Keterbatasan fisik tidak menjadi hambatan bagi
Taufiq Effendi. Peraih beasiswa di delapan negara ini menjadi bukti bahwa kekurangan
yang ada tidak menjadi penghalang untuk berprestasi.
Diskriminasi
sosial seringkali dihadapi oleh para penyandang disabilitas, salah satunya
tunanetra. Karena keterbatasan penglihatan, seringkali masyarakat meremehkan
kemampuan para penyandang tunanetra. Akan tetapi, keterbatasan bukanlah
penghalang untuk bisa berprestasi. Dengan tekad dan sikap pantang menyerah, keterbatasan
fisik yang ada mampu ditepis.
Salah
satunya oleh Taufiq Effendi, Dosen Universitas Islam Negeri (UIN) Syarif
Hidayatullah Jakarta ini tidak pernah tanggung-tanggung dalam menuntut
pendidikan. Di balik keterbatasan fisik pada matanya, ia berhasil mengenyam
pendidikan di berbagai negara melalui jalur beasiswa. Terbukti, delapan program
beasiswa berhasil diraihnya dalam kurun waktu 2006-2015.
Kekurangan yang dialami Effendi bukanlah bawaan
sejak lahir. Kecelakaan yang pernah dideritanya pada usia enam tahun, secara
perlahan menyebabkan kebutaan total saat menginjak umur 15 tahun. Berbagai
operasi serta pengobatan yang telah ditempuh pun tidak ada satupun yang
membuahkan hasil.
Tidak merasa terpuruk,
Effendi justru semakin memiliki semangat hidup yang tinggi dan berusaha keras
untuk meraih impian. Dalam urusan pendidikan, Effendi kian gigih dalam menuntut
mencari beasiswa. Keinginannya untuk dapat berkeliling dunia memupuknya untuk
terus berusaha keras mendapatkan beasiswa di luar negeri.
Dalam belajar, Effendi
menggunakan rekaman suara dari hasil bacaan buku temannya, sedangkan braille
dipelajarinya sejak Sekolah Menengah Atas. Ketika duduk di bangku kuliah, ia
belajar menggunakan rekaman suara dosen yang selalu ia putar saat belajar. Metode
lain, dengan menggunakan aplikasi untuk program membaca. Effendi memindai buku
bacaan yang kemudian disimpan dan dibaca
menggunakan aplikasi program pembaca.
Tepat pada 2006, kerja keras Effendi
akhirnya membuahkan hasil. Beasiswa senilai 20 juta dalam program 4th Asia TEFL
International Conference berhasil mengantarkannya ke Jepang. Makalah yang
dibuat Effendi berhasil menyisihkan 449 pemakalah profesional dengan jenjang
pendidikan yang berbeda dengan Effendi yang satu-satunya mengenyam pendidikan
tingkat strata satu.
Tidak berhenti sampai di situ, tahun-tahun
berikutnya Effendi kembali menorehkan catatan baru untuk perjalanan
beasiswanya. Salah satu di antaranya ialah Korean Exchange Bank yang mendanai
penelitian skripsi Effendi pada 2007. Diakhir masa studi strata satunya,
Effendi lulus dengan menyandang predikat Cum Laude serta
menjadi wisudawan terbaik dengan kriteria akademik dan non akademik.

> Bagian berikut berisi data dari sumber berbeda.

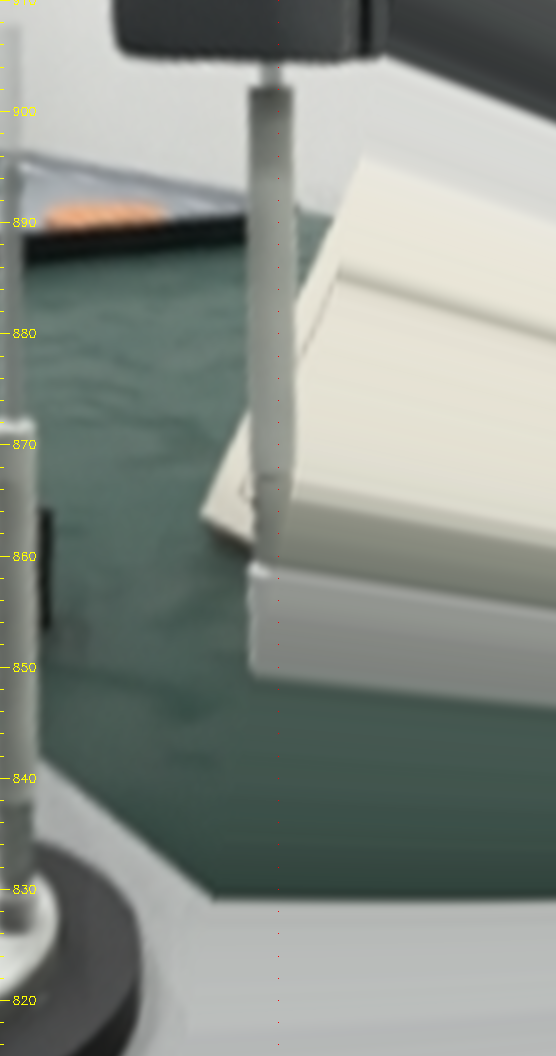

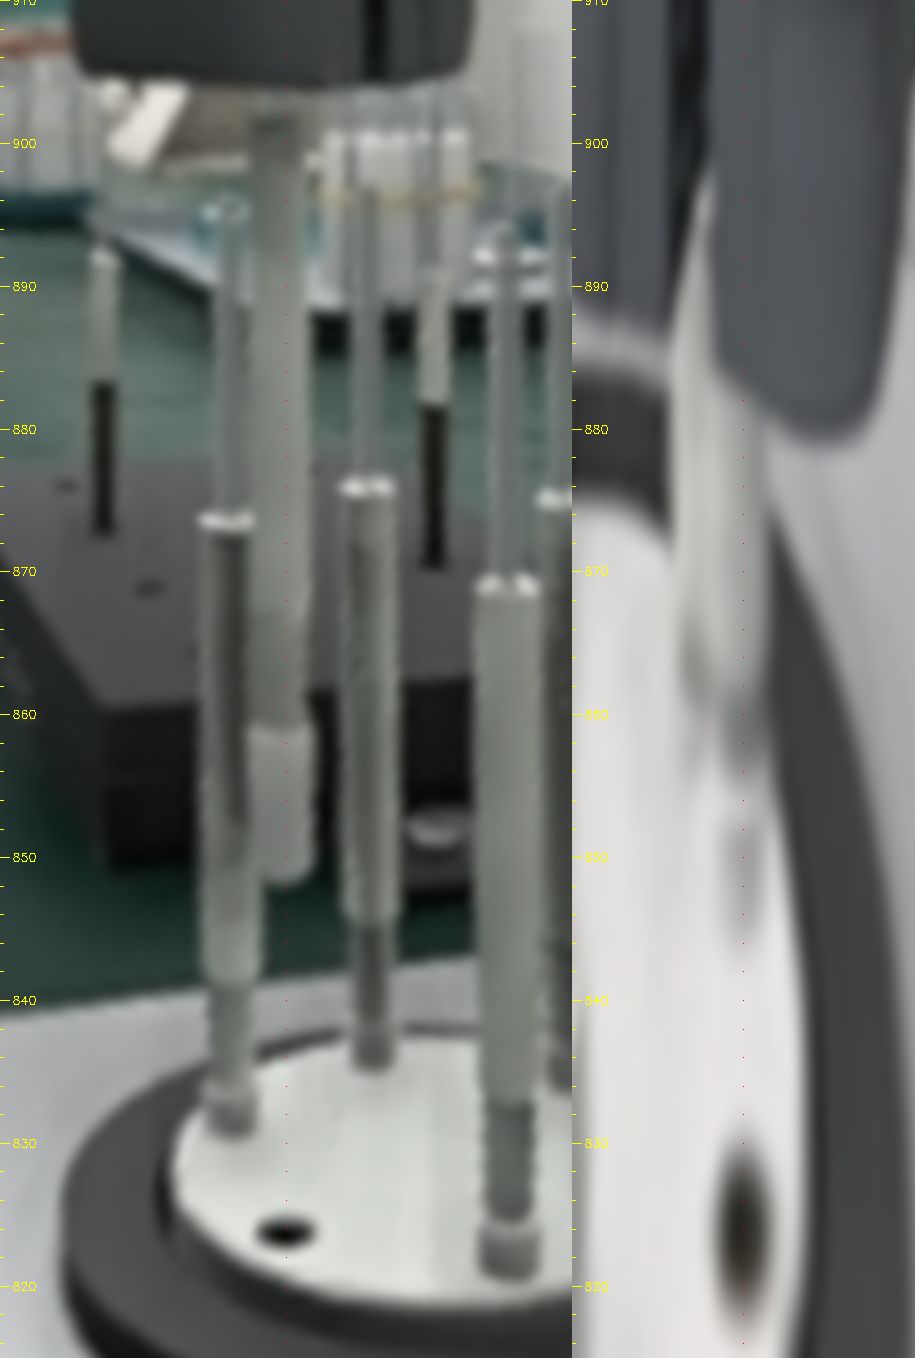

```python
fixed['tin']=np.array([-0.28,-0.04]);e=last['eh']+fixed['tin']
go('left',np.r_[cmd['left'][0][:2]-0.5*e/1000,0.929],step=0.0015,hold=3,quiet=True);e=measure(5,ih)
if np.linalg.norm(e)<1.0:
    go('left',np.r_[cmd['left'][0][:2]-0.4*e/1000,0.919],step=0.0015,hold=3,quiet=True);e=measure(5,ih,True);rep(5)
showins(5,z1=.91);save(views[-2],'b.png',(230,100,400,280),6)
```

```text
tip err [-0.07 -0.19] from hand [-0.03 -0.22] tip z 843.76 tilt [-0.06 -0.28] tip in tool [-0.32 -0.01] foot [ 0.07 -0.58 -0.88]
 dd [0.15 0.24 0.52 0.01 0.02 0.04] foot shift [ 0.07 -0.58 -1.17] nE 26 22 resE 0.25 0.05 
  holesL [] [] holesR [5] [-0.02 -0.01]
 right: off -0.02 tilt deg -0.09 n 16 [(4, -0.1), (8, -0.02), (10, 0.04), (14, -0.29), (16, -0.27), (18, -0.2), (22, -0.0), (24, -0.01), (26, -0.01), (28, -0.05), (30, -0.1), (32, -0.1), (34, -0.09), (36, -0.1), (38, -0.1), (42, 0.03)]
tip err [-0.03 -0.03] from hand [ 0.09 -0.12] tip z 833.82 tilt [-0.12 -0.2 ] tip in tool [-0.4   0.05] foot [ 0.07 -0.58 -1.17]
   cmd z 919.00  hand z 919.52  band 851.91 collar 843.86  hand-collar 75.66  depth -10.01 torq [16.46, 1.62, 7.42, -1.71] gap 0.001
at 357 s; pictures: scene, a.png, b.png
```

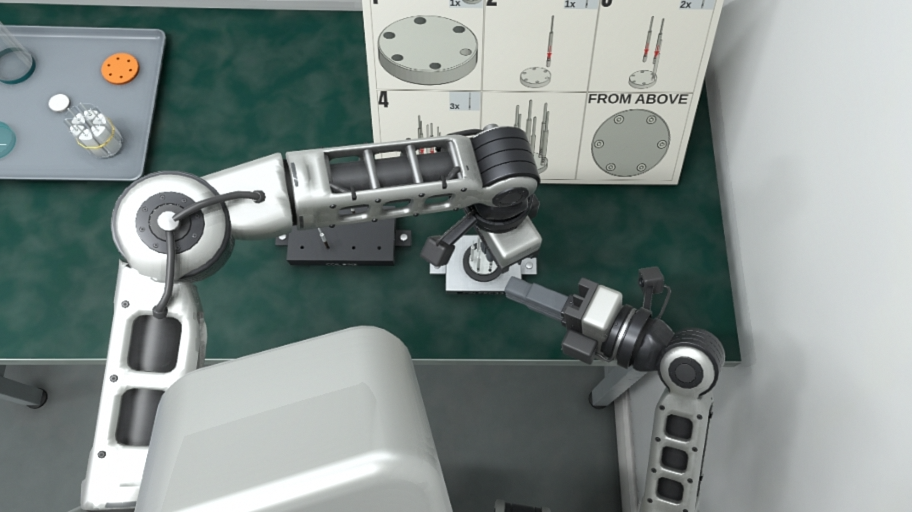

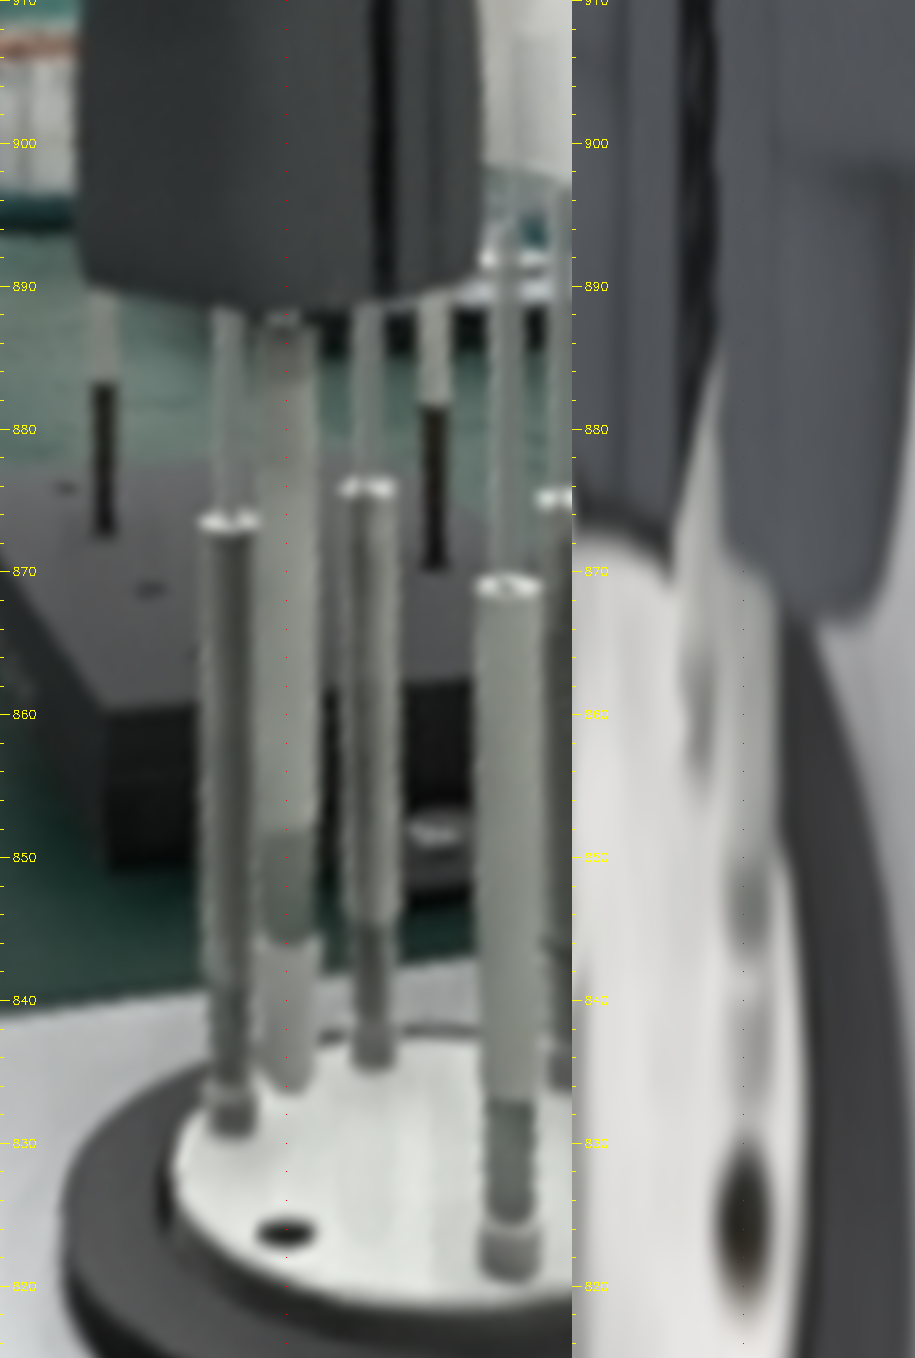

Tak merasa puas, pada 2009 dengan beasiswa Information
and Communication Technology Training dari Japan Braille Library,
Effendi mengikuti pelatihan di Malaysia. Sebelumnya, pada 2008 Ia melanjutkan
studi magisternya di Inggris tepatnya Aga Khan University. Beberapa beasiswa
dari pemerintah Amerika Serikat yakni Teacher Training
and workshop di INTO Oregon State University,
Corvallis dan Pengajaran Bahasa Inggris di University of Oregon, Eugene.
Perjalanannya menempuh beasiswa di
berbagai negara, menghantarkannya menjadi dosen di UIN Jakarta. Dalam mengajar,
Effendi
menerapkan metode critical pedagogy dalam kegiatan belajar mengajar di
kampus. Sebuah metode pendidikan yang menerapkan konsep dari teori kritis dan
tradisi yang terkait dengan bidang pendidikan dan studi budaya. Dengan begitu,
pengajaran Effendi di kelas menjadi interaktif dan menuai respon positif dari
kalangan mahasiswanya.
Taufiq
berpesan kepada semua mahasiswa, bahwa jangan pernah takut untuk bermimpi. Dirinya
berpesan untuk terus berjuang dalam meraih mimpi dan masa depan, “Kita di masa
depan tergantung dari mimpi dan perjuangan kita saat ini yang membedakan adalah
kerja keras,” ujar Effendi, Kamis (4/4).